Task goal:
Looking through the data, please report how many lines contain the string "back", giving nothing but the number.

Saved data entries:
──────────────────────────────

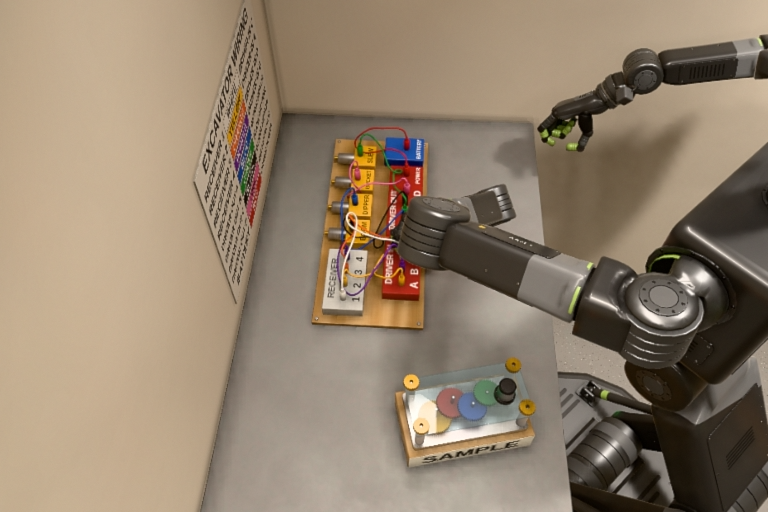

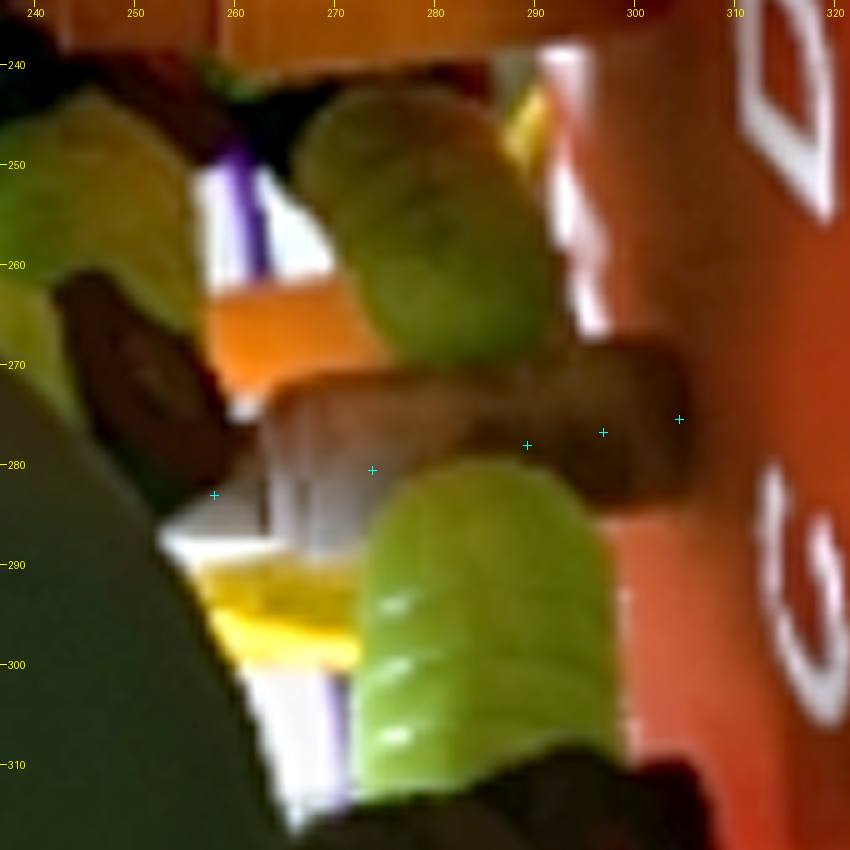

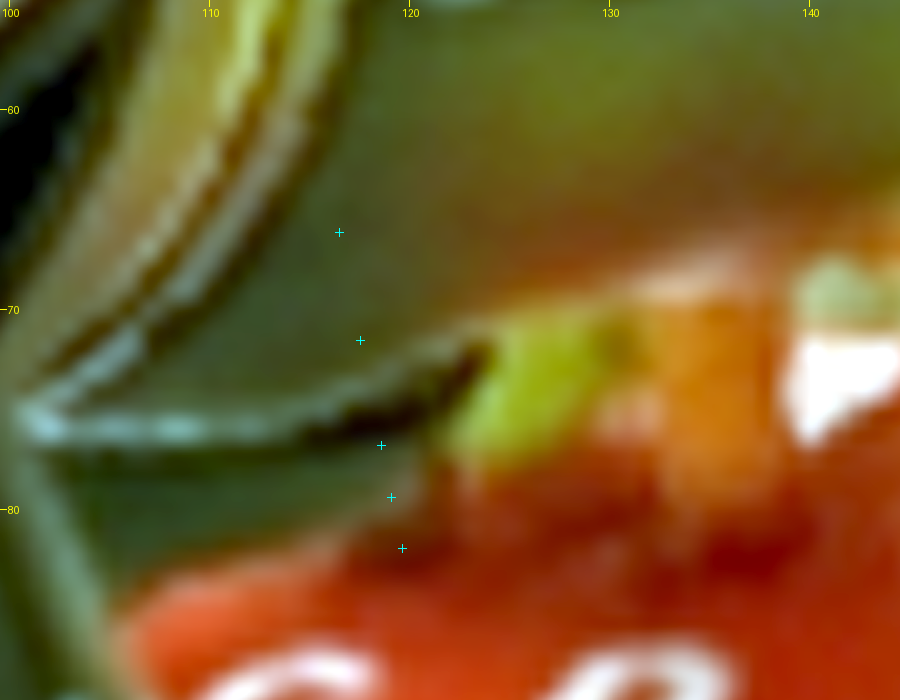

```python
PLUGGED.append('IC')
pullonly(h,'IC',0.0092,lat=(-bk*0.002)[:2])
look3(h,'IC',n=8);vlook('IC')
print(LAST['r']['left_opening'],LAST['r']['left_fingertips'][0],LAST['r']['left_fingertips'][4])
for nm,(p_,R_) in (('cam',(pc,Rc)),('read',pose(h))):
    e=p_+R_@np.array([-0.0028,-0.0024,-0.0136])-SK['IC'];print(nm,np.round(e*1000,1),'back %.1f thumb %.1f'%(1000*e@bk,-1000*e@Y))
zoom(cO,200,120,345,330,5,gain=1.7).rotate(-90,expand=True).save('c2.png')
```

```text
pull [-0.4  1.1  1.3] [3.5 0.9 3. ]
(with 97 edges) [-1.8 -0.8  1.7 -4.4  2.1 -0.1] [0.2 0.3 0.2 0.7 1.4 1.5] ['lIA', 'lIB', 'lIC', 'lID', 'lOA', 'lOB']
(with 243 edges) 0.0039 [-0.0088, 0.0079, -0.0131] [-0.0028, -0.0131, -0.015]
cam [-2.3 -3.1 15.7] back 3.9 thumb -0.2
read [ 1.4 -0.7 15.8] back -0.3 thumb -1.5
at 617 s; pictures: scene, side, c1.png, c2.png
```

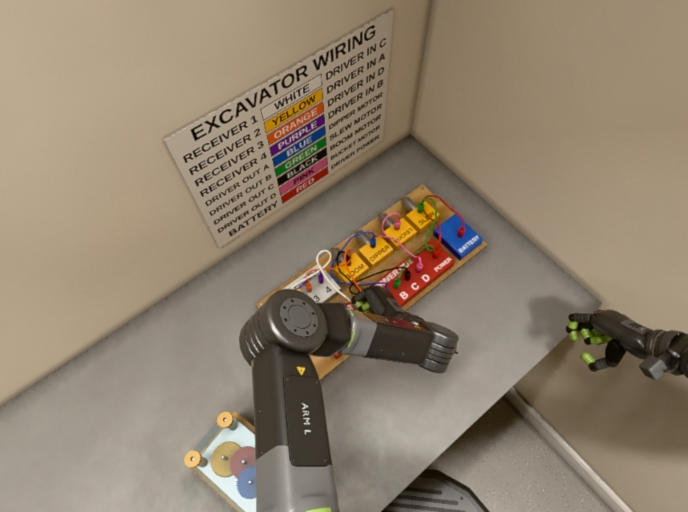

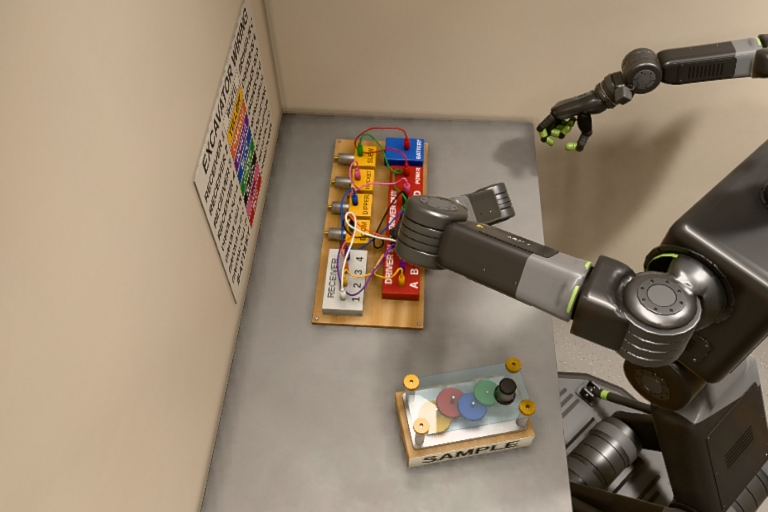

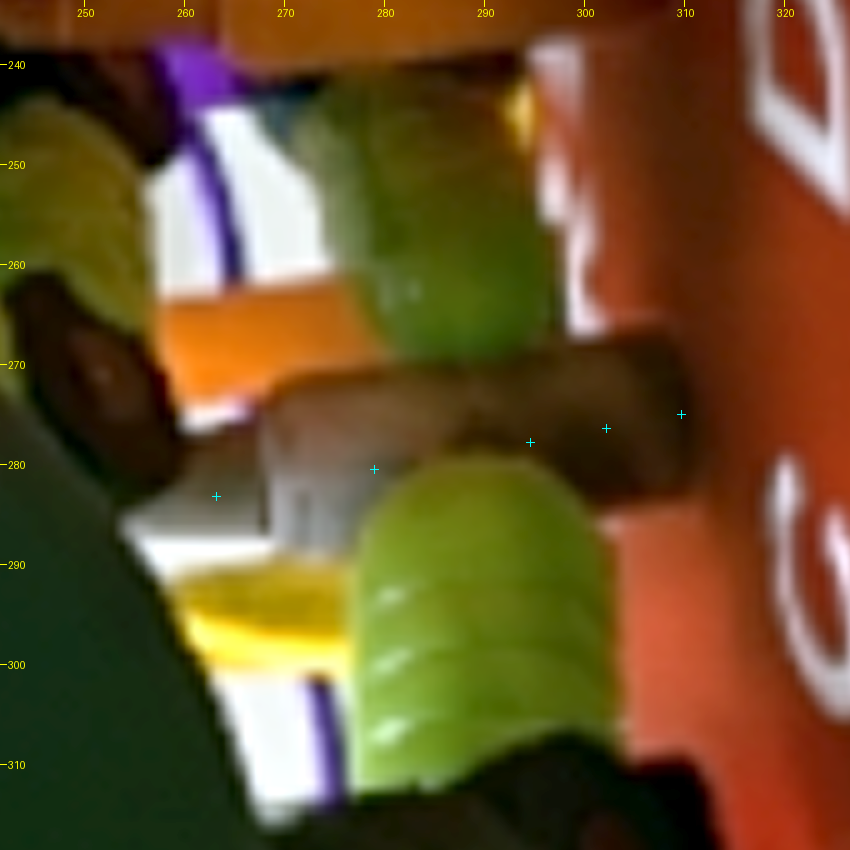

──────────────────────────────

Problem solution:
3